Writing Rambles is a feature at Pages Unbound where we discuss what makes good writing in general, rather than focusing on the writing of a specific book.
Romance sells. Plenty of authors have written what they deemed great stories, only for someone to suggest that, if they want the book to be better or more marketable or better-selling, they should add a love interest. However, the trick isn’t as simple as just plopping a handsome bachelor or a charming young girl into the plot and adding some witty banter or moony-eyed looks, depending on the couple’s penchants. Good romances, one readers can feel invested in, take time to build and require detail. Below I list some elements I think contribute to a quality swoony romance.
The characters get to know each other.
There are times and places that audiences will accept insta-love: in Shakespeare, in fairy tales, and in Disney movies, for example. In most cases, however, readers cannot “feel” a romance that grows out of nothing. For many readers, the build-up and the sexual tension are as important to a fictional romance as the actual relationship. Good authors (the ones who aren’t trying to take a cheap shortcut to love) know that their characters need to start out as friends, or enemies, or people who know each other in whatever capacity if their relationship is going to have any valid foundation. And, accordingly, they write scenes where the characters meet, interact, and learn each other’s personalities before they jump straight into kissing.

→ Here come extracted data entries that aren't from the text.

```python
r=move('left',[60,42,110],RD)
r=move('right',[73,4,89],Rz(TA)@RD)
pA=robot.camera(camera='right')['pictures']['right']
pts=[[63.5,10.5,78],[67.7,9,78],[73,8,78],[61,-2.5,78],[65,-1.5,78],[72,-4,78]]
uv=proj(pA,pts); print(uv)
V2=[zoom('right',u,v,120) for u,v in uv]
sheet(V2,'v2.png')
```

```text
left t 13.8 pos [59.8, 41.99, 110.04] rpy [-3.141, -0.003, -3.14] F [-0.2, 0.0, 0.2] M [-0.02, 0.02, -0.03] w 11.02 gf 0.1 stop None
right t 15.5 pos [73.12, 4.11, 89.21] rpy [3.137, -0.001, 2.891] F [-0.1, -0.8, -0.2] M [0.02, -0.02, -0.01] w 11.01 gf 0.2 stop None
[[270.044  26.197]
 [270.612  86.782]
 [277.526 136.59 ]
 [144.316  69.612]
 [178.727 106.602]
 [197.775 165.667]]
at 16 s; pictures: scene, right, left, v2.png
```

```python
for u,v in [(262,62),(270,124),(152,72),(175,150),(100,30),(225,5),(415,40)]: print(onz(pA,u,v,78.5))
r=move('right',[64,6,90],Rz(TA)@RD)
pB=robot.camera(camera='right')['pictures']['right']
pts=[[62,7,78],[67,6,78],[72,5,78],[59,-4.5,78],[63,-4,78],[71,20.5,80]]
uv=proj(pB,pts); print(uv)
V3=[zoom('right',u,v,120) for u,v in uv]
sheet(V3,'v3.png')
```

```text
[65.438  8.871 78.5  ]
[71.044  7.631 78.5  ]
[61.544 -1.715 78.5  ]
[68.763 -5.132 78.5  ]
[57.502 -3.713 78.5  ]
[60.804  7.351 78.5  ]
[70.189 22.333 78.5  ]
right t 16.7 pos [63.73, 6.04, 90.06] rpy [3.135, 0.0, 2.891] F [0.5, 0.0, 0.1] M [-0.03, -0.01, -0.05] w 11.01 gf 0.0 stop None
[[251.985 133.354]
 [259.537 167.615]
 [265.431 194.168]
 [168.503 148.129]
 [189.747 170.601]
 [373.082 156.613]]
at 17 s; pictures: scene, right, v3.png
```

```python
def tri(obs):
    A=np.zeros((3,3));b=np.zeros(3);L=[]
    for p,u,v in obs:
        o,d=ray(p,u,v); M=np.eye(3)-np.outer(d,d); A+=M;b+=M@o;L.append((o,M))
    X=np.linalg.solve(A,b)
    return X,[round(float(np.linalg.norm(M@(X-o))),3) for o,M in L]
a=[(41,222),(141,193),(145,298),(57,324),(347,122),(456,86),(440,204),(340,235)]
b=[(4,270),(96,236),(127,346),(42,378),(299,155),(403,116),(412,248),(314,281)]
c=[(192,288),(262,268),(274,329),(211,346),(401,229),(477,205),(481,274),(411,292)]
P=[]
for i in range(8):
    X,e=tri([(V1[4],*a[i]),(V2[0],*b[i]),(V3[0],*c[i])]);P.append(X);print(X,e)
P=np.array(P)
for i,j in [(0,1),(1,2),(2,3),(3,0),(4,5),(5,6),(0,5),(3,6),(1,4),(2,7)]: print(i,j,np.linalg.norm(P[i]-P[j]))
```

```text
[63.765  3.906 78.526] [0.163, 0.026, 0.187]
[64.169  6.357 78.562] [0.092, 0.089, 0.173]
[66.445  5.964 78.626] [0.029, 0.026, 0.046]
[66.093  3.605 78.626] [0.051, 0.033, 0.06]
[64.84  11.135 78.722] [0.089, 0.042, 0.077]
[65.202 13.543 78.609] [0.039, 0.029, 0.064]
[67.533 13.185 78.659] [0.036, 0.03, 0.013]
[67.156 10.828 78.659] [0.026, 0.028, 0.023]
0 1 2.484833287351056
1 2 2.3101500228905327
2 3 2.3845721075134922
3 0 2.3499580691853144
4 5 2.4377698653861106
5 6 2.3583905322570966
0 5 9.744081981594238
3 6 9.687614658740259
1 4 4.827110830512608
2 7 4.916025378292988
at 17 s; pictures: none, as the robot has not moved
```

The characters have flaws.
It’s fun to imagine the perfect lover, so it’s probably pretty tempting to write one. As long as you’re in the process of inventing people and worlds and crazy situations, you might as well give your protagonist the best, right? That charming, intelligent young man or woman who couldn’t be more gorgeous?
Unfortunately, perfection is only passingly enchanting. It’s satisfying for a daydream, but it is not sustainable long-term. Readers will quickly tired of, or become annoyed with, a character who is so perfect he or she doesn’t seem real. And when readers start questioning the realism of a love interest, they begin questioning the realism of the romance itself.
But there are reasons they are compatible.
Swoon-worthy romances involve characters who are not simply awesome on their own, but who somehow click and are made better together. This goes back to point one, where the characters get to know each other, but they really need something in common: a hobby, a worldview, a personality trait. They should not only talk about these common factors, but work on them together, so readers get to see their passions in action.
The relationship faces challenges.
Relationships need to grow if they are to remain relevant to the parties involved and interesting to readers. The challenges the characters face can be either personal (relationship drama, one character’s struggles) or external (saving the world, surviving an apocalyptic wasteland), but they should face something together and come out the other side stronger.
There’s that one sweet moment.
Finally, successful romances are at least occasionally, well, romantic. Neither character has to be a chronic sweet-talker or plan extravagant stunts, but it’s always great to see a love interest go out on a limb, or put their heart on the line. When things get tough for the characters, they can always think back to that conversation or that moment, remember what someone was willing to do for them, and think, “Yes, I really am loved. “ And isn’t that attractive?
Romances come in all shapes and sizes. Some love interests are sweet. Some are cocky. Some relationships are fiery with passion. Others are quiet and deep. The one thing that seems to get readers invested in a romance, no matter the type, is being able to know the characters and follow them on their journey. Readers want to see why characters have fallen in love, so they can root for them to succeed.
What do you like to see in a romance?